Un exemple : certaines villes souffrent d'un échec scolaire massif. Or, c'est le ministère de l'éducation nationale qui doit, au premier chef, être interpellé, pas celui de la ville.
Il faut s'attaquer aux causes. Le livre limpide d'Éric Maurin sur le ghetto français montre qu'il faut des ghettos de riches pour que se constituent des ghettos de pauvres.
Mme Esther Benbassa. - Eh oui !
M. Claude Dilain, pour le groupe socialiste. - Si l'on n'y remédie pas, les mêmes causes produiront les mêmes effets.
Deux mots sur le budget de la ville, que je n'ai pu présenter ici. Entre 2007 et 2012, les crédits du programme 147 ont baissé de plus de moitié (55 %). Cette année, la situation se stabilise, en dépit d'un contexte budgétaire difficile. La baisse de 20 millions est compensée par le versement de la même somme en provenance du Fonds de prévention de la délinquance, ce que je trouve satisfaisant au plan des principes parce que la prévention de la délinquance relève à mes yeux de la politique de la ville et non du ministère de l'intérieur.
J'approuve les emplois francs. Le bilan des zones franches est satisfaisant, sauf pour l'emploi. Les expérimentations de Marseille, Grenoble et Clichy-sous-Bois devraient relancer les choses.
La DSU augmente, à 120 millions d'euros, et la DDU, à 165 millions d'euros. C'est positif.
Vous dites vouloir réformer en profondeur la politique de la ville, monsieur le ministre : ce débat vous donnera l'occasion de nous en dire plus. (Applaudissements à gauche)
M. Christian Favier . - Si la politique de la ville comprend l'ensemble des actions de l'État visant à lutter contre l'exclusion, n'oublions pas que la dégradation des conditions de vie est le fait d'une politique qui a accru le chômage, réduit le pouvoir d'achat et qui est allée jusqu'à dresser les populations les unes contre les autres.
C'est cette politique qu'il faut changer pour agir réellement contre l'exclusion. Les actions ciblées ne seront efficaces qu'associées à des politiques de droit commun, faute de quoi, on ne fera que s'acharner à vider la mer à la petite cuillère.
Depuis 35 ans, les actions prioritaires se succèdent, s'arrêtant souvent au stade de l'expérimentation. Mais elles se sont toujours heurtées au mur de l'exclusion sociale, ferment d'émeutes, dont le risque ne peut être écarté aujourd'hui.

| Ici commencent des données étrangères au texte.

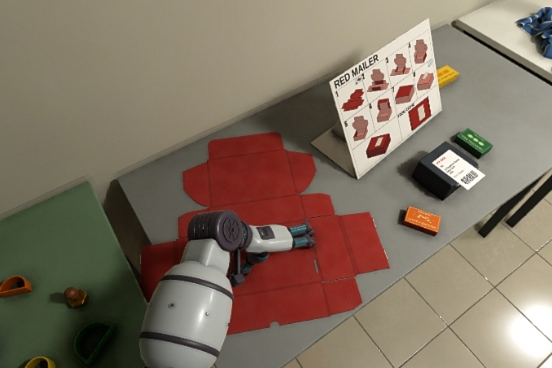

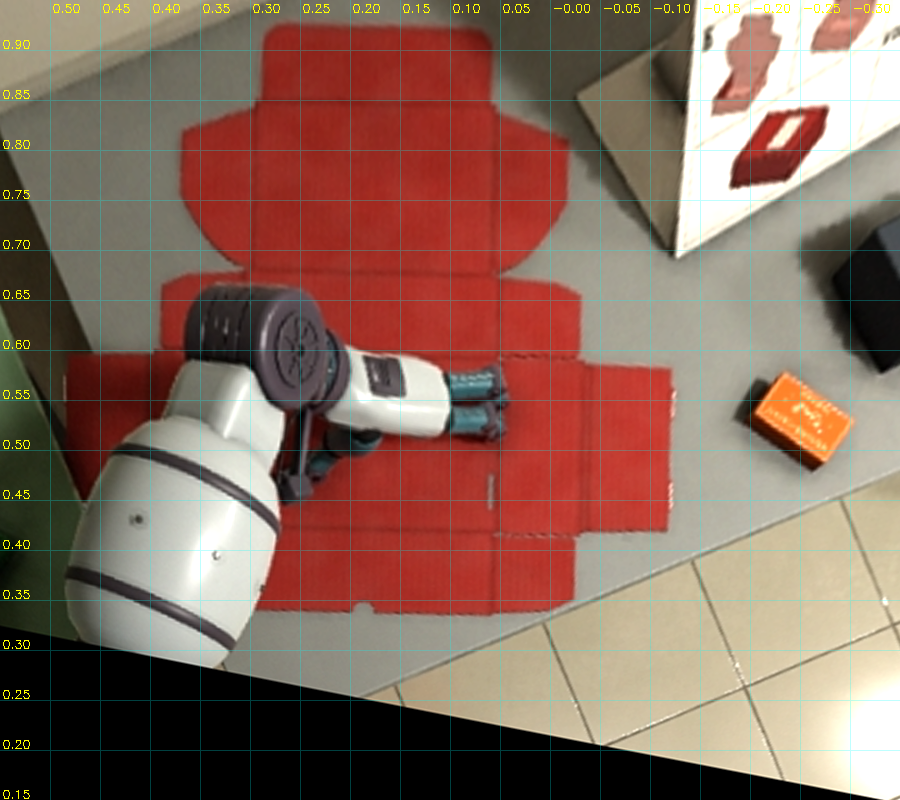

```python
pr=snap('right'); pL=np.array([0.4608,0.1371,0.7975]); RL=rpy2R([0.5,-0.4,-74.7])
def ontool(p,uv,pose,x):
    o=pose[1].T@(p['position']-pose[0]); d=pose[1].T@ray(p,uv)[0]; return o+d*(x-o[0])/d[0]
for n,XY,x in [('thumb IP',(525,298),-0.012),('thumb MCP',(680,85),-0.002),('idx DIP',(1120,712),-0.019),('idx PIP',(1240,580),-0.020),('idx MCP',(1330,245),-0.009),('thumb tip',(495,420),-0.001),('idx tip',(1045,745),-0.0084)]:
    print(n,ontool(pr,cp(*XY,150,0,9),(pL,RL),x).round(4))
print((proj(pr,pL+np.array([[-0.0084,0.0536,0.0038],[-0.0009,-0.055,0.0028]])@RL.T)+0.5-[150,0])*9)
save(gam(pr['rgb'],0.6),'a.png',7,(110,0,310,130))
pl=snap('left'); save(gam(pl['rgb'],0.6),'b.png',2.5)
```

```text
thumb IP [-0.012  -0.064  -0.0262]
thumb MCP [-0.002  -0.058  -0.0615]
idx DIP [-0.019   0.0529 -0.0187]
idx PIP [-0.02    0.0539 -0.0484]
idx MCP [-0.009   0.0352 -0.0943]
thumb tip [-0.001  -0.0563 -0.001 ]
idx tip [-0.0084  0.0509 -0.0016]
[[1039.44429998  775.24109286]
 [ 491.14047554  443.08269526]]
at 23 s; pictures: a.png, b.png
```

Rénovation, sécurité, prévention, emploi forment les quatre axes de ces politiques restées hélas souvent instables. Nous soutenons donc la volonté du Gouvernement de mettre les choses à plat.
Il faut préciser les critères pour modifier la géographie : outre le logement, les transports, équipements publics, indicateurs de fragilité, de précarité et de niveau de formation doivent être pris en compte. Le niveau communal semble l'échelon le plus pertinent, au plus près des besoins. Dans le Val-de-Marne, il y a seize contrats urbains de cohésion sociale (Cucs) dont quatre intercommunaux, concernant 79 quartiers représentant 80 % de la population et un quart du territoire du département. C'est dire combien les périmètres s'entrecroisent. Pour certaines communes, 80 % de la population est concernée. Une piste : regrouper les actions en une même démarche contractuelle. L'action sociale et l'éducation devront être prises en compte prioritairement. Voyez le problème de la suppression de la carte scolaire, qui pénalise considérablement nos quartiers. En matière de rénovation, je veux dire les espoirs des élus, qui souhaitent tous que les projets menés avec l'Anru aillent à leur terme. On a besoin de continuité. Dans mon département, onze quartiers sont concernés. Il faudrait soutenir les maires bâtisseurs, qui s'engagent au-delà du « un logement construit pour un logement démoli » parce qu'il faut construire davantage. Il faut aussi développer les équipements structurants, rétablir les services publics trop souvent fermés. Car, par-delà l'urbain, c'est l'humain qui doit compter. Or il y faudrait des moyens supplémentaires. Ce n'est pas la voie qui semble retenue, qui consiste à prendre dans certaines zones pour mettre davantage dans d'autres. Mais sachez que certaines communes, promises au régime sec, ne pourront faire face au désengagement de l'État. Les élus sont prêts à faire des propositions sérieuses et à s'investir à vos côtés en s'appuyant résolument sur les populations, qui doivent être associées. Les attentes sont fortes, ne les décevez pas. (Applaudissements à gauche)
Mme Valérie Létard . - Je ne ferai pas la liste des interventions de la politique de la ville, dont certaines furent résolument structurantes. Hélas, les résultats ne sont pas à la hauteur escomptée, comme le rappellent tant la Cour des comptes que l'Onzus. Les inégalités persistent, en dépit de l'action de l'Anru lancée par Jean-Louis Borloo. Sans doute faudrait-il se poser la question de l'espace d'intégration que représentent ces territoires.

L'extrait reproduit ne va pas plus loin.